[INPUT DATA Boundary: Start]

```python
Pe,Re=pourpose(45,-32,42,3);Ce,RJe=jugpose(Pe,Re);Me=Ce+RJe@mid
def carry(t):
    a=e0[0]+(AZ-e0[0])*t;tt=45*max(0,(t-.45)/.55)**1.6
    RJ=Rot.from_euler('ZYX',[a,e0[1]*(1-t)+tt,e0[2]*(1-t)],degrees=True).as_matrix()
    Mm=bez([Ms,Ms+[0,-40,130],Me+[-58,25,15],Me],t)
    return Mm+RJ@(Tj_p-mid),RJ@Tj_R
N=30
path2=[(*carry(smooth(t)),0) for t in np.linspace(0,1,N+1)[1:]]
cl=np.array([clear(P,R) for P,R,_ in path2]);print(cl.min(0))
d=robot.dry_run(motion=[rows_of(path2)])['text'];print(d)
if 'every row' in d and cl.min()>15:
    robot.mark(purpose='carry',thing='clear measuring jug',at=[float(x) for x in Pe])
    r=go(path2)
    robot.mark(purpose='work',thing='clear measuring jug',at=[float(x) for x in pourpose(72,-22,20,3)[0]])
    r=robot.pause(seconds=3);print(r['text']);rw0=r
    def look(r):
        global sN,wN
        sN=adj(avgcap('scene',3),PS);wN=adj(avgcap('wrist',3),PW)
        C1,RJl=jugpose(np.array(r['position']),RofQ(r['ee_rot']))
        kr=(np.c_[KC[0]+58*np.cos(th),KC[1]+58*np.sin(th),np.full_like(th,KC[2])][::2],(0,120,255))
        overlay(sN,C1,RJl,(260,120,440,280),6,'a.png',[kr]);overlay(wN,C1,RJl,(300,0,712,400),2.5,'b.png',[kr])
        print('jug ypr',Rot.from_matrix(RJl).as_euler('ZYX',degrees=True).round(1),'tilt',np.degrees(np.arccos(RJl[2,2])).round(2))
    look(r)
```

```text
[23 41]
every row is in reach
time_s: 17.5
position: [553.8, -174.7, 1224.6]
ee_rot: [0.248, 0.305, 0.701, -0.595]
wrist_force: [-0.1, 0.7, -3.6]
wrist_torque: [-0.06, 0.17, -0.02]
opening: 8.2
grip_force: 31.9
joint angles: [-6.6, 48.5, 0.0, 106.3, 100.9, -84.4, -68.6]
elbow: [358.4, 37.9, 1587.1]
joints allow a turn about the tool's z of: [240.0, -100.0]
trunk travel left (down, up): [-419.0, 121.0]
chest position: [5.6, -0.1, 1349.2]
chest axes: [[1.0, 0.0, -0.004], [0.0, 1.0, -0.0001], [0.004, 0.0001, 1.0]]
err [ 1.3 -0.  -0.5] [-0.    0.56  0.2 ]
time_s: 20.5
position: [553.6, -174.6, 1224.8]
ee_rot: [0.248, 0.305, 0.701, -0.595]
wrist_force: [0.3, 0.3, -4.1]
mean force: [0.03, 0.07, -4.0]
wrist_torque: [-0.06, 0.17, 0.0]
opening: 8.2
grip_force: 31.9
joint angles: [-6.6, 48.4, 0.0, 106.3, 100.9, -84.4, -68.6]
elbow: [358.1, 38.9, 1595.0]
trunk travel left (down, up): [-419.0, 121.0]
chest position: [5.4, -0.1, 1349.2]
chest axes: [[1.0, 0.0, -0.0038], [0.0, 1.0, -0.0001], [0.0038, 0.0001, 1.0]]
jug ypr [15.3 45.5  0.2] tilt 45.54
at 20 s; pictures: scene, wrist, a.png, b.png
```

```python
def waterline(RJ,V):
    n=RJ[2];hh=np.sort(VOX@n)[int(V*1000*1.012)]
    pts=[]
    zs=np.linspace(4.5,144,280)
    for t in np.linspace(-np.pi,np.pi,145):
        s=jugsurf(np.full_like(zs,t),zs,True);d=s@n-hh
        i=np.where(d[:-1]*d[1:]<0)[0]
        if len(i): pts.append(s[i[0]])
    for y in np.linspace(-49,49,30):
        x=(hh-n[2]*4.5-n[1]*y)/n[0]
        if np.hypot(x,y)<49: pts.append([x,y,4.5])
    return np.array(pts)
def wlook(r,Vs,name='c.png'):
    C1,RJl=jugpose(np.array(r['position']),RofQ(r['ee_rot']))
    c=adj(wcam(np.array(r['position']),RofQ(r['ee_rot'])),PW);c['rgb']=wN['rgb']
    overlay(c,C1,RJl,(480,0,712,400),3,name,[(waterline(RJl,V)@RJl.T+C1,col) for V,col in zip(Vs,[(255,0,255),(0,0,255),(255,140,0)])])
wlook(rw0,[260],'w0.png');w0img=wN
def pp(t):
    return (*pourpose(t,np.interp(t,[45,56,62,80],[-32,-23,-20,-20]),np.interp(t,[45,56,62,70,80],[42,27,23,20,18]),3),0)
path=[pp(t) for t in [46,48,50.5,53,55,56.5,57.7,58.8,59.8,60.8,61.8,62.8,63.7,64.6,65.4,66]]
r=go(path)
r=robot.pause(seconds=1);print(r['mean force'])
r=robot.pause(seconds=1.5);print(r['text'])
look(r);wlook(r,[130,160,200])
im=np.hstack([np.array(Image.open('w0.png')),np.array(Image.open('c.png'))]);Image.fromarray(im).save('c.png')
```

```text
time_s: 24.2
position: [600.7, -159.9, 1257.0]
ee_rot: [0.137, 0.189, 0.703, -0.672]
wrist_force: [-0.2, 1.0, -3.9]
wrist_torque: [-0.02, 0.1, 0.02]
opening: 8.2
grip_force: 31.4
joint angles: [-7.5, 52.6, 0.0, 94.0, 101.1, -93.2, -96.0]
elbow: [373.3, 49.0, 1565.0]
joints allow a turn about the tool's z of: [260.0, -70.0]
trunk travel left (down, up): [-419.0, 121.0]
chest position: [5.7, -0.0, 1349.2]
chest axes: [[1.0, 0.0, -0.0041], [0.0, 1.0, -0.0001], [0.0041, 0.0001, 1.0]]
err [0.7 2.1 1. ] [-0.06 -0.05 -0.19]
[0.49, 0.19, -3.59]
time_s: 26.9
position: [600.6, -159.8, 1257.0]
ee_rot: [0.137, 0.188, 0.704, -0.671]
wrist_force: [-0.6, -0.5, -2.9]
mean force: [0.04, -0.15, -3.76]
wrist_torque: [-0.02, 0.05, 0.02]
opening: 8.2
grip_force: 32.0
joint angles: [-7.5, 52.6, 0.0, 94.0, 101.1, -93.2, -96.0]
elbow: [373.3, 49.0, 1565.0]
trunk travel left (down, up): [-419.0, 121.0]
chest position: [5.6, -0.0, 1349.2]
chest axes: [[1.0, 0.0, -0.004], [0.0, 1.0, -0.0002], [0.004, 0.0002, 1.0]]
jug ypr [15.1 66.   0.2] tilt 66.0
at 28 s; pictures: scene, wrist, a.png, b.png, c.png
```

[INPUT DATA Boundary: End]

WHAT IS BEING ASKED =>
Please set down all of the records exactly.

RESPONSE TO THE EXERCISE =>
```python
Pe,Re=pourpose(45,-32,42,3);Ce,RJe=jugpose(Pe,Re);Me=Ce+RJe@mid
def carry(t):
    a=e0[0]+(AZ-e0[0])*t;tt=45*max(0,(t-.45)/.55)**1.6
    RJ=Rot.from_euler('ZYX',[a,e0[1]*(1-t)+tt,e0[2]*(1-t)],degrees=True).as_matrix()
    Mm=bez([Ms,Ms+[0,-40,130],Me+[-58,25,15],Me],t)
    return Mm+RJ@(Tj_p-mid),RJ@Tj_R
N=30
path2=[(*carry(smooth(t)),0) for t in np.linspace(0,1,N+1)[1:]]
cl=np.array([clear(P,R) for P,R,_ in path2]);print(cl.min(0))
d=robot.dry_run(motion=[rows_of(path2)])['text'];print(d)
if 'every row' in d and cl.min()>15:
    robot.mark(purpose='carry',thing='clear measuring jug',at=[float(x) for x in Pe])
    r=go(path2)
    robot.mark(purpose='work',thing='clear measuring jug',at=[float(x) for x in pourpose(72,-22,20,3)[0]])
    r=robot.pause(seconds=3);print(r['text']);rw0=r
    def look(r):
        global sN,wN
        sN=adj(avgcap('scene',3),PS);wN=adj(avgcap('wrist',3),PW)
        C1,RJl=jugpose(np.array(r['position']),RofQ(r['ee_rot']))
        kr=(np.c_[KC[0]+58*np.cos(th),KC[1]+58*np.sin(th),np.full_like(th,KC[2])][::2],(0,120,255))
        overlay(sN,C1,RJl,(260,120,440,280),6,'a.png',[kr]);overlay(wN,C1,RJl,(300,0,712,400),2.5,'b.png',[kr])
        print('jug ypr',Rot.from_matrix(RJl).as_euler('ZYX',degrees=True).round(1),'tilt',np.degrees(np.arccos(RJl[2,2])).round(2))
    look(r)
```

```text
[23 41]
every row is in reach
time_s: 17.5
position: [553.8, -174.7, 1224.6]
ee_rot: [0.248, 0.305, 0.701, -0.595]
wrist_force: [-0.1, 0.7, -3.6]
wrist_torque: [-0.06, 0.17, -0.02]
opening: 8.2
grip_force: 31.9
joint angles: [-6.6, 48.5, 0.0, 106.3, 100.9, -84.4, -68.6]
elbow: [358.4, 37.9, 1587.1]
joints allow a turn about the tool's z of: [240.0, -100.0]
trunk travel left (down, up): [-419.0, 121.0]
chest position: [5.6, -0.1, 1349.2]
chest axes: [[1.0, 0.0, -0.004], [0.0, 1.0, -0.0001], [0.004, 0.0001, 1.0]]
err [ 1.3 -0.  -0.5] [-0.    0.56  0.2 ]
time_s: 20.5
position: [553.6, -174.6, 1224.8]
ee_rot: [0.248, 0.305, 0.701, -0.595]
wrist_force: [0.3, 0.3, -4.1]
mean force: [0.03, 0.07, -4.0]
wrist_torque: [-0.06, 0.17, 0.0]
opening: 8.2
grip_force: 31.9
joint angles: [-6.6, 48.4, 0.0, 106.3, 100.9, -84.4, -68.6]
elbow: [358.1, 38.9, 1595.0]
trunk travel left (down, up): [-419.0, 121.0]
chest position: [5.4, -0.1, 1349.2]
chest axes: [[1.0, 0.0, -0.0038], [0.0, 1.0, -0.0001], [0.0038, 0.0001, 1.0]]
jug ypr [15.3 45.5  0.2] tilt 45.54
at 20 s; pictures: scene, wrist, a.png, b.png
```

```python
def waterline(RJ,V):
    n=RJ[2];hh=np.sort(VOX@n)[int(V*1000*1.012)]
    pts=[]
    zs=np.linspace(4.5,144,280)
    for t in np.linspace(-np.pi,np.pi,145):
        s=jugsurf(np.full_like(zs,t),zs,True);d=s@n-hh
        i=np.where(d[:-1]*d[1:]<0)[0]
        if len(i): pts.append(s[i[0]])
    for y in np.linspace(-49,49,30):
        x=(hh-n[2]*4.5-n[1]*y)/n[0]
        if np.hypot(x,y)<49: pts.append([x,y,4.5])
    return np.array(pts)
def wlook(r,Vs,name='c.png'):
    C1,RJl=jugpose(np.array(r['position']),RofQ(r['ee_rot']))
    c=adj(wcam(np.array(r['position']),RofQ(r['ee_rot'])),PW);c['rgb']=wN['rgb']
    overlay(c,C1,RJl,(480,0,712,400),3,name,[(waterline(RJl,V)@RJl.T+C1,col) for V,col in zip(Vs,[(255,0,255),(0,0,255),(255,140,0)])])
wlook(rw0,[260],'w0.png');w0img=wN
def pp(t):
    return (*pourpose(t,np.interp(t,[45,56,62,80],[-32,-23,-20,-20]),np.interp(t,[45,56,62,70,80],[42,27,23,20,18]),3),0)
path=[pp(t) for t in [46,48,50.5,53,55,56.5,57.7,58.8,59.8,60.8,61.8,62.8,63.7,64.6,65.4,66]]
r=go(path)
r=robot.pause(seconds=1);print(r['mean force'])
r=robot.pause(seconds=1.5);print(r['text'])
look(r);wlook(r,[130,160,200])
im=np.hstack([np.array(Image.open('w0.png')),np.array(Image.open('c.png'))]);Image.fromarray(im).save('c.png')
```

```text
time_s: 24.2
position: [600.7, -159.9, 1257.0]
ee_rot: [0.137, 0.189, 0.703, -0.672]
wrist_force: [-0.2, 1.0, -3.9]
wrist_torque: [-0.02, 0.1, 0.02]
opening: 8.2
grip_force: 31.4
joint angles: [-7.5, 52.6, 0.0, 94.0, 101.1, -93.2, -96.0]
elbow: [373.3, 49.0, 1565.0]
joints allow a turn about the tool's z of: [260.0, -70.0]
trunk travel left (down, up): [-419.0, 121.0]
chest position: [5.7, -0.0, 1349.2]
chest axes: [[1.0, 0.0, -0.0041], [0.0, 1.0, -0.0001], [0.0041, 0.0001, 1.0]]
err [0.7 2.1 1. ] [-0.06 -0.05 -0.19]
[0.49, 0.19, -3.59]
time_s: 26.9
position: [600.6, -159.8, 1257.0]
ee_rot: [0.137, 0.188, 0.704, -0.671]
wrist_force: [-0.6, -0.5, -2.9]
mean force: [0.04, -0.15, -3.76]
wrist_torque: [-0.02, 0.05, 0.02]
opening: 8.2
grip_force: 32.0
joint angles: [-7.5, 52.6, 0.0, 94.0, 101.1, -93.2, -96.0]
elbow: [373.3, 49.0, 1565.0]
trunk travel left (down, up): [-419.0, 121.0]
chest position: [5.6, -0.0, 1349.2]
chest axes: [[1.0, 0.0, -0.004], [0.0, 1.0, -0.0002], [0.004, 0.0002, 1.0]]
jug ypr [15.1 66.   0.2] tilt 66.0
at 28 s; pictures: scene, wrist, a.png, b.png, c.png
```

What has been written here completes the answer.